During the quarter, the iM DBi Managed Futures Strategy ETF declined 2.05% versus the SG CTA Index benchmark’s gain of 0.66%. Year to date through September 30, the ETF gained 9.18% versus the benchmark’s 7.13% gain.
Performance data quoted represents past performance. Past performance does not guarantee future results. The investment return and principal value of an investment will fluctuate so that an investor’s shares, when redeemed, may be worth more or less than their original cost. Current performance of the fund may be lower or higher than the performance quoted. Short term performance is not a good indication of the fund’s future performance and should not be the sole basis for investing in the fund. Performance data current to the most recent month end may be obtained by visiting www.partnerselectfunds.com.
During the third quarter, markets struggled with three issues: slowing growth coupled with persistent supply chain bottlenecks raised the alarming prospect of global stagflation; despite this, the Federal Reserve appears ready to taper asset purchases by year-end; and China, opaque under the best of circumstances, expanded a mysterious economic crackdown just as the domestic real estate industry (e.g., Evergrande) buckles after years of debt-fueled expansion. The “good” inflation thesis of early 2021 has shifted to a “bad” one, with the transitory versus permanent debate still raging. With shifting expectations, global equites in general rose sharply in July and August only to reverse in September; rates fell then spiked; growth materially outperformed value then gave back most of it; and crude oil plummeted then recovered. Growing uncertainty caused a flight to safety to the US dollar and out of emerging markets and small cap stocks.

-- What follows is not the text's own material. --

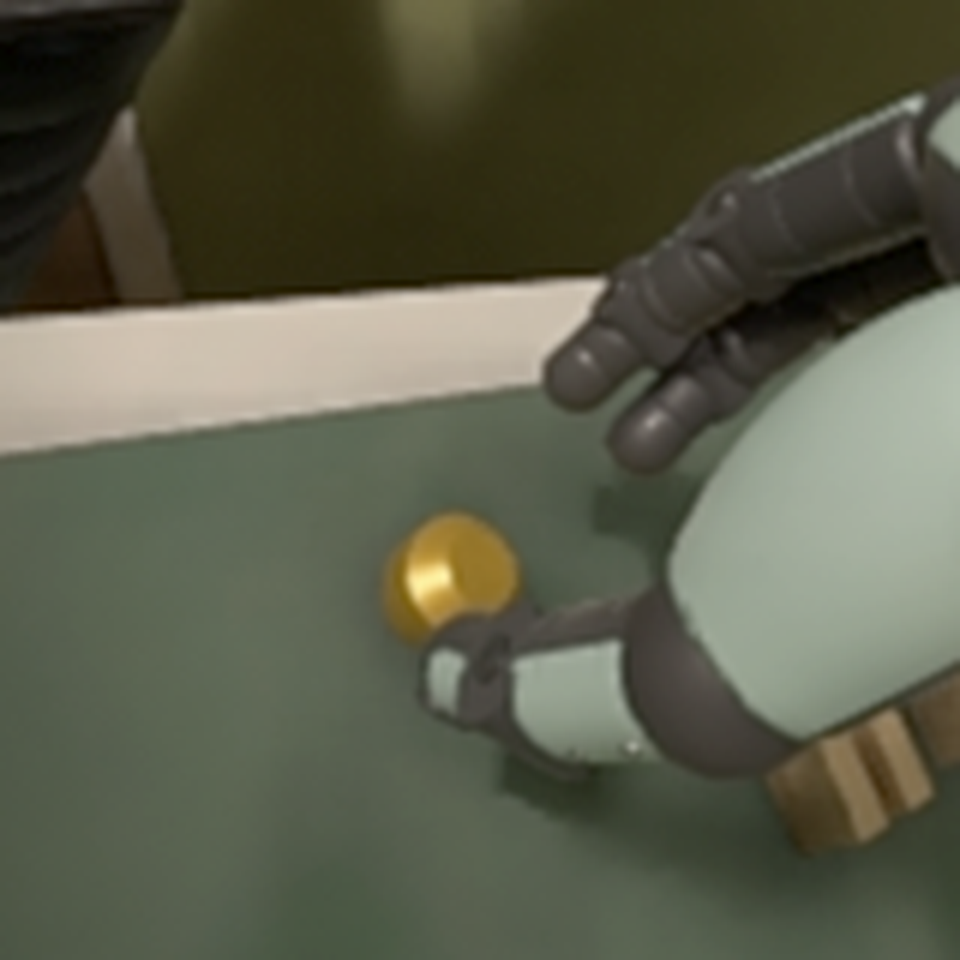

Hedge funds had a mixed quarter. While equities, as measured by the S&P 500 Index, soared 5% over July and August, returns were disappointingly flattish – blamed on the sharp reversal of the value trade and inflation theme. By contrast, when equities fell the same amount in September, hedge funds rose slightly – by some measures, one of the best months in a decade. Overall, stock pickers fared poorly as longs underperformed shorts by more than 300 basis points (bps), and many emerging markets-focused funds were caught offsides as some Chinese stocks became “uninvestable.” On the positive side, supply side inflation created short-term windfalls, such as the 30%+ spike in natural gas in the last few weeks of the quarter. Single manager dispersion is the norm, and among our target hedge funds, the spread between best and worst performers this year is well over 50%.

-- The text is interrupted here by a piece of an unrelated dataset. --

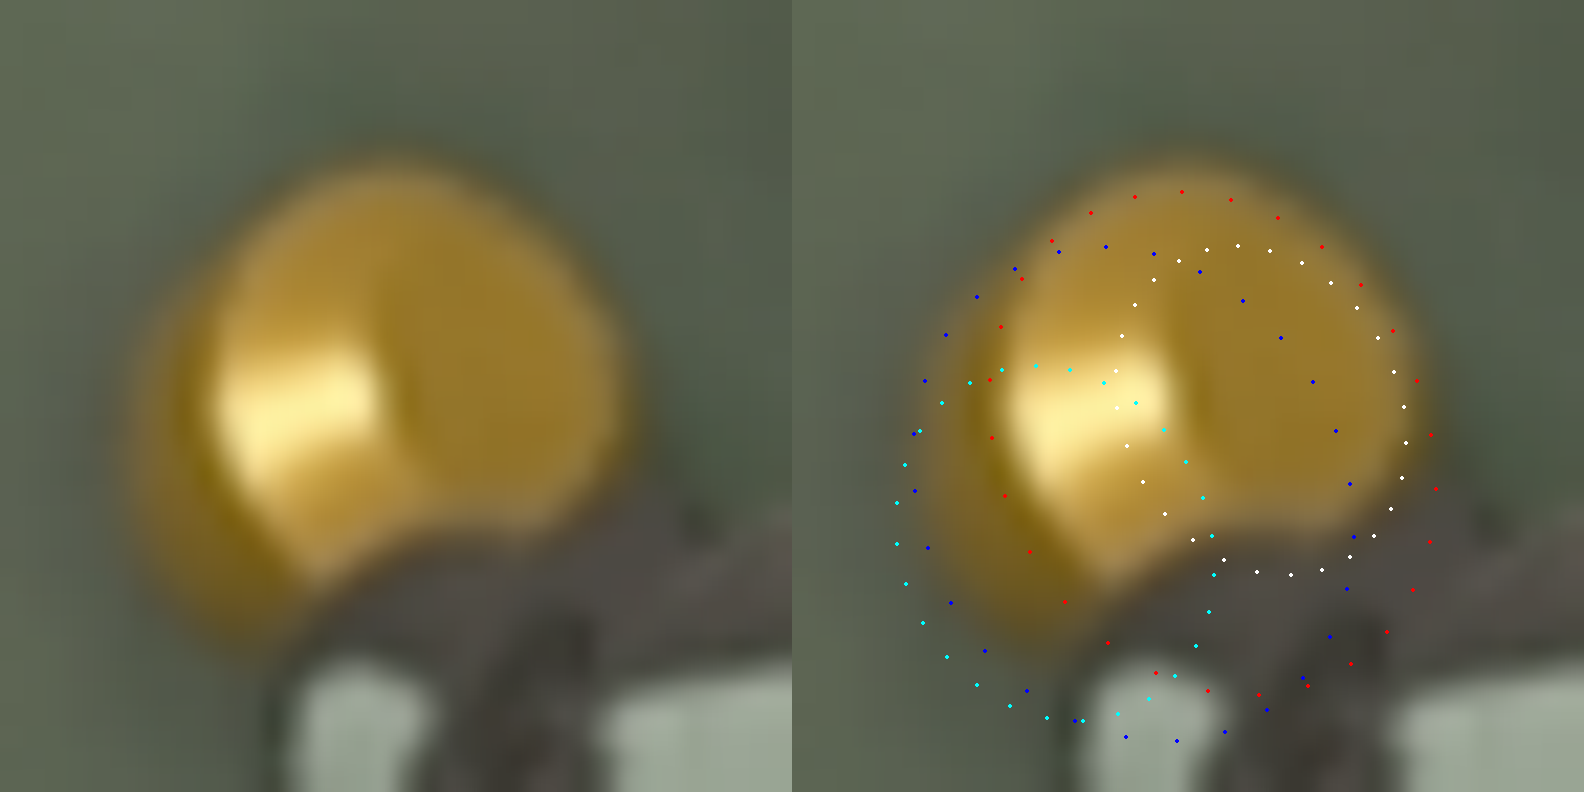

Performance and Positioning
The Fund’s portfolio remains highly dynamic as trends materialize and revert across markets. During the quarter, the portfolio rotated from long to short positions in the 10-year Treasury note, gold, emerging markets and EUR; meanwhile, we maintained or increased long positions in crude oil and developed markets equities. During the quarter, the Fund underperformed the SG CTA Index by 263 bps. The Fund gains exposure to commodities through futures contracts on gold and oil; our analysis suggests that the hedge funds in the SG CTA index earned 200-300 bps from investing directly in natural gas, which rose more than 30% in September alone, and that this explains the recent performance differential. Importantly, the Fund remains ahead of the Index by approximately 205 bps year to date and 356 bps per annum since inception.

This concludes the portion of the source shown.